What’s playing in Madison theaters: April 12-18

Yeah, that’s fair. The week that the Wisconsin Film Festival begins is the same week that two of the films I’ve most looked forward to seeing so far in 2013 open at Sundance. Why not open Terrence Malick’s “To the Wonder” as well and really twist the knife in?

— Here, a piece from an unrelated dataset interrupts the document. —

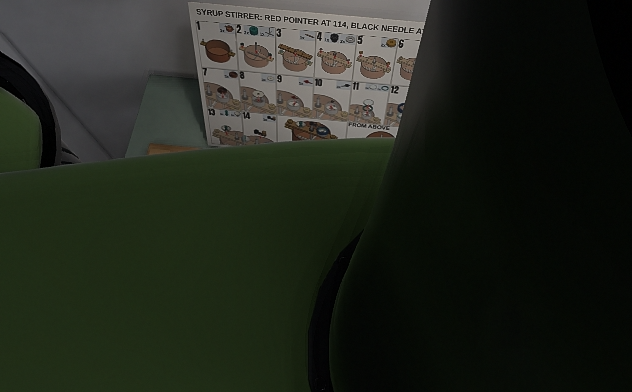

Well, I suppose I should just be happy that Danny Boyle’s “Trance” and Derek Cianfrance’s “The Place Beyond the Pines” are here, and assume they’ll be around after the eight-day festival ends next Thursday.

 

All week

 “Trance” (Point, Sundance) – Danny Boyle seems to rocket back and forth between Oscar contenders (“Slumdog Millionaire,” “127 Hours”) and gleeful genre fare (“28 Days Later,” “Sunshine”), and the appropriately named “Trance” definitely seems to fall in the latter category. It’s a trippy crime film about an art heist where the audience is never sure what’s real and what isn’t. It looks cool, anyway.

 

The Place Beyond the Pines” (Sundance) – Derek Cianfrance’s follow-up to “Blue Valentine” is a similarly bleak drama, this time an epic crime drama about a cop (Bradley Cooper),  a robber (Ryan Gosling), and the connection between their two sons. Reviews suggest Cianfrance may have bitten off more than he can chew, but I’m more than curious.

 

42” (Point, Eastgate, Star Cinema, Cinema Café) – Writer-director Brian Helgeland’s biopic about Jackie Robinson looks earnest and inspiring – and would you want it to be any other way? Harrison Ford, playing crotchety baseball owner Branch Rickey, who signed Robinson and cross the color barrier when nobody else would, looks like he’s a ball of fire in this one.

 

Scary Movie V” (Point, Eastgate, Star Cinema) – David Zucker, who recently slapped Robert Hays with a fish in the new Wisconsin Department of Tourism ad, goes back to the horror-movie-parody franchise yet again. And by “parody,” I mean “obvious references to recent horror movies that even people who just saw the trailer will get.” Sigh.

 

Tuesday

 

Girl Rising” (7 p.m., Union South) – Back by popular demand, the inspiring anthology film, looking at girls in eight different developing countries and their struggles to get a good education, has a free screening on campus. Highly recommended – here’s my reported from a packed Gathr screening last month.

 

Banff Mountain Film Festival (7 p.m., Barrymore Theatre) – The touring film festival features nature and environment documentaries from all across the countries, so much so that it’s spread across two nights (Tuesday and Wednesday) this week with different film programs each night. Tickets are $12 in advance ($14 at the door) for a single-day ticket or $20 for a two-night pass; buy advance tickets at barrymorelive.com and check out the film line-up for each night.

Wednesday

 

Banff Mountain Film Festival (7 p.m. Barrymore Theatre) – See Tuesday listing.

 

Thursday

 

Zero Dark Thirty” (7 p.m., Union South Marquee Theatre) – Kathryn Bigelow’s fact-based thriller about the hunt for Osama Bin Laden doesn’t preach for or against the “enhanced interrogation” techniques – i.e. torture – used along the way. But it does put ownership of those incidents in the lap of the American audience. If we want to cheer Osama’s death, the movie implicitly says, we have to own everything else as well. One of the best films of 2012. Free!